So, where did the flight come from?

It was a regular flight that brought relief materials; a regular flight that carried luggage, stockfish, food and stuff, it’s a cargo flight but we went to Abidjan. We were met at the airport and given VIP treatment; cars quickly took us to a special area called Kokodi, it’s like Victoria Island of Lagos, that’s where we were. That’s our first leg of movement.

What was life in exile like?

That place we landed was the capital city; we didn’t see it. It was huge, it had buildings, tall skyscrapers and had the presence of white people that live there; you see them in the streets, you see them on motorbikes but a few days later; we moved to the so-called village of the President of Ivory Coast, Houphouet-Boigny in Yamoussoukro and we were given three villas; they called them villas, huge building.
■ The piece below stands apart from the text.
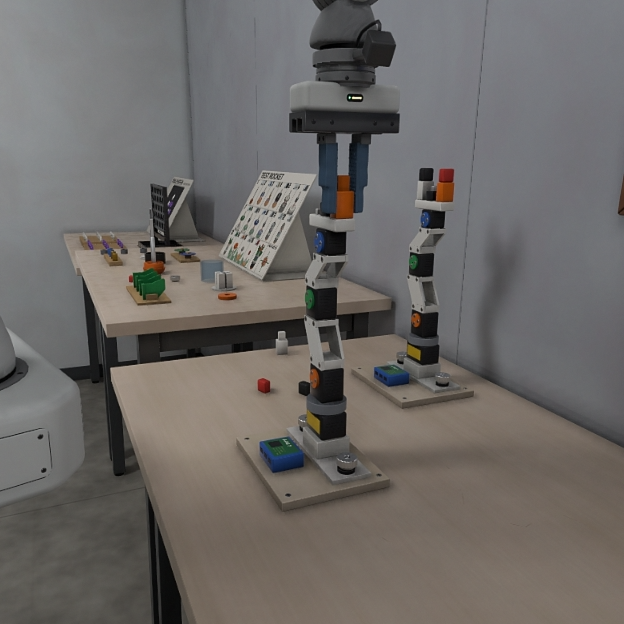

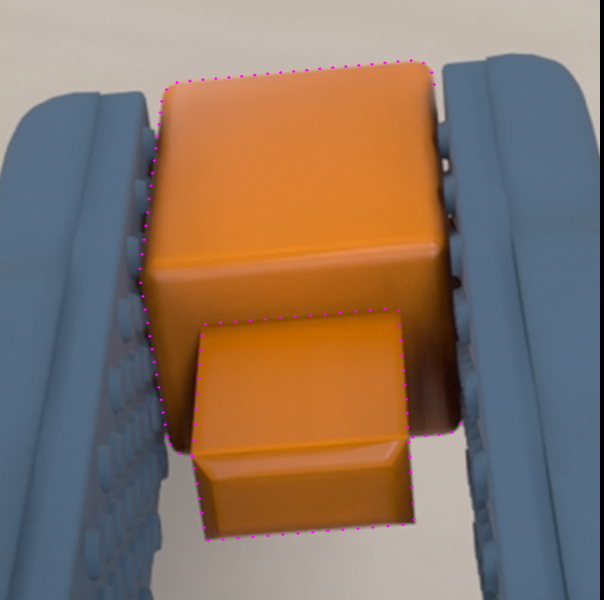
Our leader stayed in one; one was a general place, and another was a small place where three of us lived. Asking about what life in exile was, I had never been on exile; I never lived outside Nigeria except visiting UK, US in the early days of my life. But this time, to be in a foreign country where you didn’t understand the language, everybody was foreign to you, it was something else. They treated us so well that we got bored receiving good things from them; the bedding was good, all air-conditioned; meals came from the kitchen of the president. We had kitchen but we never cooked; every meal from breakfast to dinner was ferried over from the presidential palace opposite our villa to us. Breakfast was brought set, lunch was brought set and dinner was every day with extra things. Each one of us was entitled to two bottles of whisky a week; four bottles of champagne a week and four bottles of red wine and four bottles of white wine. They taught us that when you’re eating fish, you drank white wine but if you’re eating meat, you eat that with red wine. So, we were learning new culture; we were learning to speak French we picked on the street. Then I learnt French through international method of learning foreign languages by repetition; get the cassette playing every 24hours as long as I’m awake.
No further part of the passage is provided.